Thompson insisted it is critical that the NYPD "respect the jurisdictions of police departments elsewhere by letting them know when NYPD officers are present."
As proof he knows what he's talking about, the Democrat from Mississippi pointed out that he once was mayor of a "small town." His was mayor of Bolton, Miss., from 1973 to 1979. About 630 people now live in Bolton, and the town covers 1.5 square miles, according to the U.S. Census Bureau.
"I was a mayor of a small town who dealt with this kind of issue frequently, and I believe law enforcement partnerships based on mutual respect are ultimately what will make us safer," said Thompson, who is now serving his eighth term in Congress.
Thompson - who replaced Long Island Republican Pete King as the head of the powerful Homeland Security Committee - criticized the NYPD for conducting counterterrorism surveillance beyond the city's boundaries. He told The News he was particularly concerned about NYPD handling of the 2004 Republican National Convention.
Posing as activists, undercover NYPD cops attended meetings of political groups in several states before the convention and filed reports about planned activities in New York City. Civil rights groups have called the tactics illegal, while Police Commissioner Raymond Kelly has said cops did an "absolute[ly] superb job."
Thompson voiced his concerns about the NYPD in a March letter and in a meeting with NYPD brass this month. "There is no doubt that New York City is among the primary terrorist targets within the United States," Thompson wrote Kelly in a March 28 letter obtained by The News. "I am concerned, however, that the measures implemented by the NYPD Intelligence Division may have gone too far."
Thompson requested a sit-down with top police brass, and met with NYPD Deputy Commissioner of Intelligence David Cohen for about two hours May 2 in Washington, officials said.
"There is no question that the NYPD must remain diligent in its fight against terrorism. However, I emphasized during my meeting with NYPD officials that essential to that fight is an uncompromising respect for the privacy rights and civil liberties of our citizens," Thompson told The News. "While I was encouraged by NYPD's assurances that it hews strictly to tough privacy and civil liberties guidelines and policies, a practice I encouraged them to update me about regularly, I was troubled by the NYPD's revelations about its homeland activities outside New York City."
Asked about the D.C. meeting by The News, Kelly defended NYPD intelligence-gathering and counterterrorism tactics.
"The Police Department takes all appropriate steps necessary to keep New York City safe," Kelly said. "We did so in preparation for the RNC, and we contacted police departments outside of New York in that effort."
Still, Thompson and his staff said they left the meeting with deep reservations. "They are not the National PD - they are the NYPD. That's what Mr. Thompson wants to get across," a Democratic staffer said.

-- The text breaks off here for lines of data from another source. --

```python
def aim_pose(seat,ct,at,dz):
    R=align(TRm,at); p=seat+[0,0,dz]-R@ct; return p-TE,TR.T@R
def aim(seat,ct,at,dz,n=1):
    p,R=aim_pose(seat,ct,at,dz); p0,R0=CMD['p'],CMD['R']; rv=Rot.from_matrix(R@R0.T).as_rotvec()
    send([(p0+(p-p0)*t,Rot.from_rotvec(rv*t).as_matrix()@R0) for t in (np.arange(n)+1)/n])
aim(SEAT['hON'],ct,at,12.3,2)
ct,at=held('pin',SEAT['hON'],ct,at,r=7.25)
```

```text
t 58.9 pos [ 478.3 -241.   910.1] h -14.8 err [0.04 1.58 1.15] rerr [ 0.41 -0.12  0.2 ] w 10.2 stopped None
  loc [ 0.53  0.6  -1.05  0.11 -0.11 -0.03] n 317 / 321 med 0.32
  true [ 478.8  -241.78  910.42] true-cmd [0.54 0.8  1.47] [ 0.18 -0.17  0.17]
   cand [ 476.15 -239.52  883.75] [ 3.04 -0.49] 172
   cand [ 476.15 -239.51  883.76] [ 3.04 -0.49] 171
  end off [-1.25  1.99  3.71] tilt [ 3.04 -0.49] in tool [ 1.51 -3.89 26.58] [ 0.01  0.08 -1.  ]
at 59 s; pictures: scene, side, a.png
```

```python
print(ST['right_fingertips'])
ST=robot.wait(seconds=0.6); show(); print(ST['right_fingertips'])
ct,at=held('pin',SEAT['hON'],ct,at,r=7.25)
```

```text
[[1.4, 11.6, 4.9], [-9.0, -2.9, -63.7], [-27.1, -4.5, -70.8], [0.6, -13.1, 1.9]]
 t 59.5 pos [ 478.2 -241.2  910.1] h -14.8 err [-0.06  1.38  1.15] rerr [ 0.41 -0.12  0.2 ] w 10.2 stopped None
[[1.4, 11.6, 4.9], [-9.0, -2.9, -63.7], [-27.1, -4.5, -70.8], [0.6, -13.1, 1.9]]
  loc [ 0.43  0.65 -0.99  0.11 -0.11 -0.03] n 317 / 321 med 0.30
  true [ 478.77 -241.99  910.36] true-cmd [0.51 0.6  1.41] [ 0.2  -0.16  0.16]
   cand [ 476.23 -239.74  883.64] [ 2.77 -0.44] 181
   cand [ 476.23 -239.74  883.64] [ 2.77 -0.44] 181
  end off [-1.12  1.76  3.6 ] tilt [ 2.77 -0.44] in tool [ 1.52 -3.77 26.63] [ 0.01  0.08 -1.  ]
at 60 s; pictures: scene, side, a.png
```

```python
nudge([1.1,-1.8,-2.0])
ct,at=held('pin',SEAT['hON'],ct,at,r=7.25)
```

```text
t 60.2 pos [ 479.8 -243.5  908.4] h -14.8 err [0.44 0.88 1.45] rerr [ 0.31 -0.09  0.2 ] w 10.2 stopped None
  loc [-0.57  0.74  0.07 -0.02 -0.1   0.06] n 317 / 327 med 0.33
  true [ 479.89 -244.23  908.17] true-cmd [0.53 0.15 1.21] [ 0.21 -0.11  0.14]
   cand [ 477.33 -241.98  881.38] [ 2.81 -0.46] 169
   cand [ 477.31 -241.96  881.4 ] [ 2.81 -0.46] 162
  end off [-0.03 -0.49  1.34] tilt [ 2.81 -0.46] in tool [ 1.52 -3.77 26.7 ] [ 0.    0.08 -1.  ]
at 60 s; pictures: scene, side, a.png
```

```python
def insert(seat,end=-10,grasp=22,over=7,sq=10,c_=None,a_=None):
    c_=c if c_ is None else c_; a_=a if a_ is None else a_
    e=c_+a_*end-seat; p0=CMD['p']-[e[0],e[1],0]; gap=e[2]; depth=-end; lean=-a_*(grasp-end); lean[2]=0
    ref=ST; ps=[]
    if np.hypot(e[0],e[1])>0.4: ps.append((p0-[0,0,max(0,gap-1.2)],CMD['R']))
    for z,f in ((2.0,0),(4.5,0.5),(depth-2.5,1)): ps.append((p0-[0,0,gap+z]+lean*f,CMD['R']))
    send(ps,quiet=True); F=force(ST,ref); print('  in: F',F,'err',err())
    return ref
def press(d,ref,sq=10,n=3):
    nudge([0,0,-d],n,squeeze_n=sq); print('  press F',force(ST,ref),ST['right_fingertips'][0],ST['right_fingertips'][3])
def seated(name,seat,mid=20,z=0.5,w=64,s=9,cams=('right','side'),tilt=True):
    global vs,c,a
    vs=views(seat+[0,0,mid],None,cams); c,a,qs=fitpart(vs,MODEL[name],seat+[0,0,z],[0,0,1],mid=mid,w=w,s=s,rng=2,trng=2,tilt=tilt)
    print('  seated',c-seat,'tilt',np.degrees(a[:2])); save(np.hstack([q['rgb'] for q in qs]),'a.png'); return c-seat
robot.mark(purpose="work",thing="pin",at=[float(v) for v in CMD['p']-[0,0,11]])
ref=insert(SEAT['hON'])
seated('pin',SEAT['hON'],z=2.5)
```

A Republican familiar with the meeting said the talks were more conciliatory than Thompson has indicated and argued that the chairman's concerns are more political than practical. "Thompson has a very liberal staff, which has its own agenda and sees the NYPD as a bunch of right-wing fascists," the source said.
King, former Homeland Security Committee chairman and a staunch NYPD supporter, expressed confidence in the Police Department's tactics and its leadership.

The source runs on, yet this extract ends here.